Così come è duro e impenetrabile il cemento, anche la città, con i suoi strali, capannoni di eternit, cavalcavia di cartapesta, fessure frastagliate, gomme da masticare ecc. , che fa da sfondo a queste belle poesie, lo è.
E tutta la fraseologia – aggettivi e verbi – che si riferiscono ai suddetti materiali rimandano ad una realtà ancora una volta estraniante e violenta: davanzale scheggiato, intonaco fradicio, marciapiede spaccato, lapilli gelati, pianti pietrificati, legni scheggiati o scricchiolanti, ferro ammuffito, mostri tentacolari ecc.
Il cemento – screpolato, spaccato, pietrificato, non più fresco - è la metafora primaria presente in molte poesie.

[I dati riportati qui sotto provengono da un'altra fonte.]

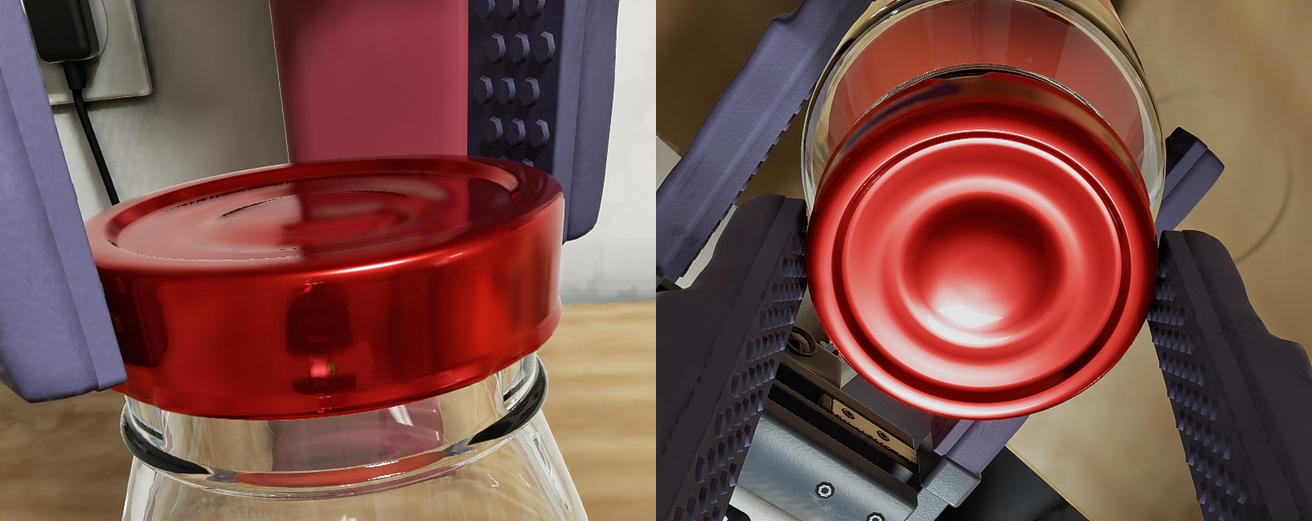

La vita è inafferrabile e inaffidabile.
Come nelle poesie di Charles Baudelaire de “I fiori del male” dedicate alla città – “Tableaux Parisiens” -, anche queste poesie ci mostrano il volto moderno delle nuove metropoli - “Città formicolante, città piena di sogni”, “I sette vecchi” (1) - quello della solitudine e del pianto - “Parigi muta! Resta la mia melanconia”, “Il cigno”, (2).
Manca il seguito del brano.